Hochkomplexes Zeichenarrangement

Sogar eine Ausstellung samt Katalog hat er ihnen gewidmet. Unter dem Titel „Spicken erlaubt! Einfach schöne Spickzettel“ zeigt sie knapp vier Dutzend beidseitig vollgeschriebene und nach Kategorien geordnete Blätter im A4-Format: bunte, gut sortierte, formelbetonte, dichtbepackte, unlesbare, minimalistische, wortgewaltige, elegante, kaligraphische, aber auch die sich jeder Form entziehenden. Daneben „die aus dem Rechner“, also ausgedruckte, und „die für den Wettbewerb“.
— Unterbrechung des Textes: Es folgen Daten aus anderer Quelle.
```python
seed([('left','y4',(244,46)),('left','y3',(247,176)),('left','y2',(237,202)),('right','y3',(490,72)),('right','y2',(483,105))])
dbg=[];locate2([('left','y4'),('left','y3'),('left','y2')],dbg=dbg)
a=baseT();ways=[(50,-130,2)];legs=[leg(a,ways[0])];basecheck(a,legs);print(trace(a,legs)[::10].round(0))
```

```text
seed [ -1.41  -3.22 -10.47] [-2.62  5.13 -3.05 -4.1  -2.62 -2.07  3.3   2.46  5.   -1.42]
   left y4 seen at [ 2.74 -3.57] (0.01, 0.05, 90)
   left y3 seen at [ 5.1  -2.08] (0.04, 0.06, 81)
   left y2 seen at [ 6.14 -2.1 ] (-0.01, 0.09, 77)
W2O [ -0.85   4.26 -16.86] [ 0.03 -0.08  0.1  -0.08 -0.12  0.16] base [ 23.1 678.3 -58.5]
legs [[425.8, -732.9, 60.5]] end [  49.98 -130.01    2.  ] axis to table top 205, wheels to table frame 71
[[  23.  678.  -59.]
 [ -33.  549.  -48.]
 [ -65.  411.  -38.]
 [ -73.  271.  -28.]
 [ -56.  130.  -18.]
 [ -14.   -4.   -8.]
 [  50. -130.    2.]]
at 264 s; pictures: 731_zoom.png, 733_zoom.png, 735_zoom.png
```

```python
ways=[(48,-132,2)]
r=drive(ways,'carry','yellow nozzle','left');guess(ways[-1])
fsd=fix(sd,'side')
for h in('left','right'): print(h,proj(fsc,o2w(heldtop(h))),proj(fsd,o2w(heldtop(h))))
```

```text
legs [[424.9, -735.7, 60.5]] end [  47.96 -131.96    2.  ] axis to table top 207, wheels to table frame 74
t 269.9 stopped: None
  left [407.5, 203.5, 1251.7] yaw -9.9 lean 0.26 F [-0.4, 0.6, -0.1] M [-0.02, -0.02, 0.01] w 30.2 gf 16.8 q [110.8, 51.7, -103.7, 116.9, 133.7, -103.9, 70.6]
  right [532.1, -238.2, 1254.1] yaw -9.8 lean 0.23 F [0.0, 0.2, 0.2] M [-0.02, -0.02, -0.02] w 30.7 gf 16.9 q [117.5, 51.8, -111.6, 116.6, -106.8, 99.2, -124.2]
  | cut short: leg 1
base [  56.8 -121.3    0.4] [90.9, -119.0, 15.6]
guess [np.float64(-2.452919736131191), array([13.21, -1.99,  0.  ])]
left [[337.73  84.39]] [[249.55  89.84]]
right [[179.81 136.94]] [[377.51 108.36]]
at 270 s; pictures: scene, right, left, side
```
Denn einen solchen gibt es. Gerlach bittet seine Studenten seit einigen Jahren, mit den Prüfungszetteln auch die Spicker abzugeben. Eine Jury kürt alljährlich jeweils den fachlich-inhaltlich besten sowie den künstlerisch überzeugendsten. In diesem Jahr ging sogar ein Sonderpreis für den „spitzesten Bleistift“ an eine Studentin. Als Preis lockt das Geld für einen Kasten Bier. Generationen von Studenten haben beispielsweise in den Fächern „Mikrotechnik“ und „Einführung in die Sensorik“ bewiesen, daß sie mittels winziger Schrift, Abkürzungen, Grafiken und Eselsbrücken auf stark begrenztem Raum komplexe Inhalte auf ein Minimum verdichten können. Die Anfertigung derartiger „Meisterwerke“ ist mitunter die beste Prüfungsvorbereitung, weil der Student sich so noch einmal durch den Zettelwust an Vorlesungsmitschriften, Klausurvorbereitungen und Formelsammlungen kämpft, um letztlich zu entscheiden, ob er Übungsaufgaben mit komplettem Lösungsweg oder nur grundlegende Formeln notiert. Der Lehrstoff wird also gründlich wiederholt. 

In einer Laudatio wird der Spickzettel im Katalog als ein „personengebundener Nicht-Wissenspeicher“ beschrieben. Der ideale Spickzettel sei ein gleichermaßen hochkomplexes wie kreatives Zeichenarrangement, das zu dem Zweck erstellt wird, Komplexität zu reduzieren und Kompliziertes zu vereinfachen und das bisher nicht Gemerkte oder Verstandene so nicht nur auf Papier bringt, sondern zugleich im Bewußtsein verankert. 

Die Kraftkompensationsmethode beispielsweise oder die Spannungs-Dehnungs-Beziehung. Spickzettel als „personenbezogene individuelle Denkstrukturen repräsentierende Dokumente“ helfen auch Professoren, zu verstehen, wie Studenten die gelehrten Sachverhalte und Inhalte begreifen. Allerdings nur, wenn diese die Spicker zu Gesicht bekommen. Für Gerlach und seine Mitarbeiter ist jedenfalls immer wieder „überraschend, wie sauber und filigran die Schrift sein kann und wieviel Stoff auf einem A4-Blatt untergebracht werden kann“.

Spicken erlaubt! Einfach schöne Spickzettel: SLUB Dresden, Bereichsbibliothek, Zellescher Weg 17, Öffnungszeiten Mo. – Fr. 9 bis 20 Uhr und Sa. 9 bis 18 Uhr.